Guns of Brixton

Guns of Brixton

by digby

Ok, this is starting to get real:
London's emergency services were on full-scale alert on Monday night as rioting, fires and pitched battles with police erupted around the city from late afternoon.

The Metropolitan police poured hundreds of extra officers on to the streets as trouble flared in the north, south and east of the capital.

In Hackney, east London, masked and hooded youths smashed up shops and threw missiles, planks of wood and wheelie bins at riot police. Several abandoned vehicles were set alight. There were also violent scenes in Lewisham, south-east London, where petrol bombs were reportedly thrown at officers, and shops looted. A bus was torched in nearby Peckham as police struggled to respond to the spread of sporadic violent incidents.

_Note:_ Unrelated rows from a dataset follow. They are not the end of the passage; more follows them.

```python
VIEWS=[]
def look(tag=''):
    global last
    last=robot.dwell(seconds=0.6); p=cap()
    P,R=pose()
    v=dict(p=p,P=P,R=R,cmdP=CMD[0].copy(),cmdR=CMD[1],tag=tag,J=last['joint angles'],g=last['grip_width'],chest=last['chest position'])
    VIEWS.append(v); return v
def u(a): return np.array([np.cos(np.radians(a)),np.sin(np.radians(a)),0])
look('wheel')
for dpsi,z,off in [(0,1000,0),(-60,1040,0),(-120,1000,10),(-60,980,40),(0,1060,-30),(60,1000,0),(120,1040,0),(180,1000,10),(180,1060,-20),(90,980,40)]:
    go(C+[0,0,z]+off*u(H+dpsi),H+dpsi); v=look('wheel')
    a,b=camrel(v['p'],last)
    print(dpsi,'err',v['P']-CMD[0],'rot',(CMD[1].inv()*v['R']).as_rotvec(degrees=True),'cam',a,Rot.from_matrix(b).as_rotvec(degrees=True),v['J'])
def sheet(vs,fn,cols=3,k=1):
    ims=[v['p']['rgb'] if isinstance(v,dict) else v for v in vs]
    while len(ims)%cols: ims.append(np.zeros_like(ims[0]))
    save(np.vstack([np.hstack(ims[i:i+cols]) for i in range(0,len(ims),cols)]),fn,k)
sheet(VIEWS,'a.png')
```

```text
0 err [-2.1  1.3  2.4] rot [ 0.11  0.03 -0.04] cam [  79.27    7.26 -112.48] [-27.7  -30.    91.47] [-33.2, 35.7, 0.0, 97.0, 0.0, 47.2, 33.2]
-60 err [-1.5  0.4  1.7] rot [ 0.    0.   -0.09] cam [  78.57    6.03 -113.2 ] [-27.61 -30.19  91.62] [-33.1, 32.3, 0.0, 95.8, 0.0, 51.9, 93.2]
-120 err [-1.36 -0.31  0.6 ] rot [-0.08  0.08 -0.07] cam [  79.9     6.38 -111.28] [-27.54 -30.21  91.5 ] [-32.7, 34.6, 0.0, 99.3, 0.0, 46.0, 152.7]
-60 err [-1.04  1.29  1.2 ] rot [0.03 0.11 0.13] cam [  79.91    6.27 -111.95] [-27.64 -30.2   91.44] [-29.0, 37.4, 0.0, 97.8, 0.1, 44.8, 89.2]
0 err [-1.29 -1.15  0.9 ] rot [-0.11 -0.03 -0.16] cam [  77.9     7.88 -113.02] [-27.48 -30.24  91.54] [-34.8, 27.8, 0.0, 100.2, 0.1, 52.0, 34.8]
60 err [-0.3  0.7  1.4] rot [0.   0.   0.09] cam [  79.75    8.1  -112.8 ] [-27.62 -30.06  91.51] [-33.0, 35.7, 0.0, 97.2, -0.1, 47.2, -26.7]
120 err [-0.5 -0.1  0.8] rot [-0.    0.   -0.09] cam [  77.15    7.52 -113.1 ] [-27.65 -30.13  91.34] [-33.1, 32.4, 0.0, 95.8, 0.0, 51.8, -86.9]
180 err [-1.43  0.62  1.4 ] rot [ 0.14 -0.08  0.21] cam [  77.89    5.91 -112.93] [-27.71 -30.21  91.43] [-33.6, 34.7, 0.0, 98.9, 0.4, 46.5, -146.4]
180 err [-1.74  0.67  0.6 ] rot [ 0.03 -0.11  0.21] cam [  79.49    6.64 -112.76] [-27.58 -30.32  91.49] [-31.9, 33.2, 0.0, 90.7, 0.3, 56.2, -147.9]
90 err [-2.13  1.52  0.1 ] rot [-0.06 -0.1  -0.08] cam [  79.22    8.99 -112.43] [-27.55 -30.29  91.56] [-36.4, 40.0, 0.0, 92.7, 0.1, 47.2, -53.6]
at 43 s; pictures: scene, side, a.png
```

Witnesses said a 100-strong mob cheered as a shop in the centre of Peckham was torched and one masked thug shouted: "The West End's going down next." A baker's next door was also alight. One onlooker said: "The mob were just standing there cheering and laughing. Others were just watching on from their homes open-mouthed in horror."

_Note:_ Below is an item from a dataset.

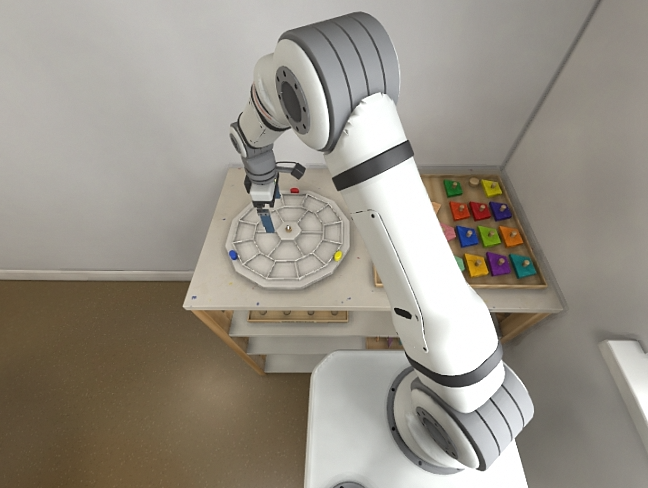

This story is making me feel young again but not in a good way:



The New Yorker has a nice brief rundown on what led to this:

Like the 1981 riots, this weekend’s riots come early in the term of a Conservative Prime Minister at a time of deep cuts to public and social services. Tottenham, which has a large African-Caribbean population, has the highest unemployment rate in London, and the eighth highest unemployment rate in the U.K. Many of the jobs in the area are dependent on public funding. In the vacuum left by vacationing senior politicians, David Lammy, the Labour M.P. for the area (“from Tottenham, for Tottenham”) was left largely alone to deal with the media over the weekend. Standing near the hulls of burned-out buildings, Lammy told reporters, “The vast majority of people in Tottenham reject what’s happened. A community that’s was already hurting has had the heart ripped out of it.” Today, Clegg denounced the weekend’s events as “needless and opportunist theft and violence—nothing more, nothing less,” and, in a way, they were: it is unlikely that the people stealing sneakers from the Foot Locker on Brixton Road were planning to wear them to Mark Duggan’s funeral. But where have all the opportunists been between 1981 and now? In the agitated heart of a anxious nation, the riots seemed just the latest plague.




If this keeps up, Prime Minister Cameron's decision to stay in Tuscany on his fabulous vacation may end up looking like this:



Update: Looks like Cameron's coming back to handle the crisis. Of course, Bush did too ... but it was too late.